The Destroyer was a valuable commodity who sold tickets everywhere he went. Although he was a heel, as most masked wrestlers of that era were, Beyer was a great mat technician who showcased his skills with an array of scientific holds.
He was on the winning end of a highly publicized 1962 mask vs. hair showdown with Gorgeous George in Los Angeles which saw George's famous head of hair shaved bald.
Beyer was "The Destroyer" throughout the rest of his career, with the exception of an AWA run during the late '60s when promoter Verne Gagne insisted that Beyer assume another masked identity. Like everywhere else he had wrestled, Beyer quickly became a main-event attraction in Gagne's territory, this time under the name Doctor X.
Ironically, one of his most bitter ring rivals in the AWA was a fan favorite named Billy "Red" Lyons, both masters of the figure four leglock. In real life, however, the two were actually brothers-in-law and best friends, with fans never knowing that the nefarious Beyer was married to Lyons' sister.
Beyer, who stayed under the mask as The Destroyer or Dr. X for more than 30 years, fought his last match in Tokyo on July 29, 1993, when he was 63 years old.
The book provides a candid look at the man behind the mask -- his successes and triumphs, and the price paid for living a wrestler's vagabond existence.

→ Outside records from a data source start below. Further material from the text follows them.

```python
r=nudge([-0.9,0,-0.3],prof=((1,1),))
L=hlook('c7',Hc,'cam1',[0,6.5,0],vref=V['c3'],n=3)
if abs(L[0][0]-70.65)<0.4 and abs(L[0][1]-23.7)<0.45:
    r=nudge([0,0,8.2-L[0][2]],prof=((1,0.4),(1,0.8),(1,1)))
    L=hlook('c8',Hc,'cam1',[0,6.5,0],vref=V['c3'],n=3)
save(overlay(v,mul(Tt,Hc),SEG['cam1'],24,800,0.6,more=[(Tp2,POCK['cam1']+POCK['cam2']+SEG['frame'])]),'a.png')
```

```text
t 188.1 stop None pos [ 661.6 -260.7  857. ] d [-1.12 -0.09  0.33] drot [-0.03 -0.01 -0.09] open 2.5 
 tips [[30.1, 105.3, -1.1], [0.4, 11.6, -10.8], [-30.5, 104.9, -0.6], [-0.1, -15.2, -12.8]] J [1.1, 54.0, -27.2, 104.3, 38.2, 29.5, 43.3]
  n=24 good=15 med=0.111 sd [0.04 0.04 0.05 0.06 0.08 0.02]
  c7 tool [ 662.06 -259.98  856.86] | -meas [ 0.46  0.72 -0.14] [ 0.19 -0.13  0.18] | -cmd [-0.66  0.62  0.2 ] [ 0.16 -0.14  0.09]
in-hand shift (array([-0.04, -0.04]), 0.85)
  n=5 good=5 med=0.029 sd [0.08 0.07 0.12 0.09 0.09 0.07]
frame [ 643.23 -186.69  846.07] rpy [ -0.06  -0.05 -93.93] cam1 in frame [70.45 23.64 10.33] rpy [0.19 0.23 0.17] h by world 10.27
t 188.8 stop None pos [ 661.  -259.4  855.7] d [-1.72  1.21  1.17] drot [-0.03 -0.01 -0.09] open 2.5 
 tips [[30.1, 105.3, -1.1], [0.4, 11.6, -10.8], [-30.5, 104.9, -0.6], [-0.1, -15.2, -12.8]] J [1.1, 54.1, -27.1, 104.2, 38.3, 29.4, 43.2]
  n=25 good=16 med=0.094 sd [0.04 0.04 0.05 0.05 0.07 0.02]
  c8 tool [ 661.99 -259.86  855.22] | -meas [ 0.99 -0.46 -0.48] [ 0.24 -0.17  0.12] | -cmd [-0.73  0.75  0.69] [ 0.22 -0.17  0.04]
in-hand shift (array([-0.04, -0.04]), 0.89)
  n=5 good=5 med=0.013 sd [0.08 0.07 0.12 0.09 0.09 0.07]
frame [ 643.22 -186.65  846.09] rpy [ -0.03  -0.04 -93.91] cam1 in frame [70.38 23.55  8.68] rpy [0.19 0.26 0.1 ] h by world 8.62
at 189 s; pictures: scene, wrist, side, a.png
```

The 81-year-old Beyer, a three-time holder of the WWA world heavyweight title and former AWA world heavyweight champion, is a member of the pro wrestling hall of fame as well as the Greater Buffalo Sports Hall of Fame.
And he still wears the mask -- the one fashioned from a woman's undergarment that brought him fame, fortune and a chance to see the world -- to various wrestling-related functions.
"And to think I never even wanted to wear it.""
-- TNA world champ Robert Roode will defend his title against Jeff Hardy in the main event of tonight's TNA Genesis pay-per-view. Other top bouts include Kurt Angle vs. James Storm; Samoa Joe and Magnus vs. Matt Morgan and Crimson for the TNA tag-team title; and Rob Van Dam vs. Gunner.
-- The South Carolina Wrestling Federation is holding a show at 7:30 p.m. Jan. 21 in Gaston.
Bouts include Jon Malus vs. Brandon Paradise in a Soda City Street Fight; The Ambassadors vs. Heavy Metal; ChrisifiX vs. Sixx; Danny Dollar and Josh Magnum vs. Team Macktion; and Vordell Walker vs. Timber.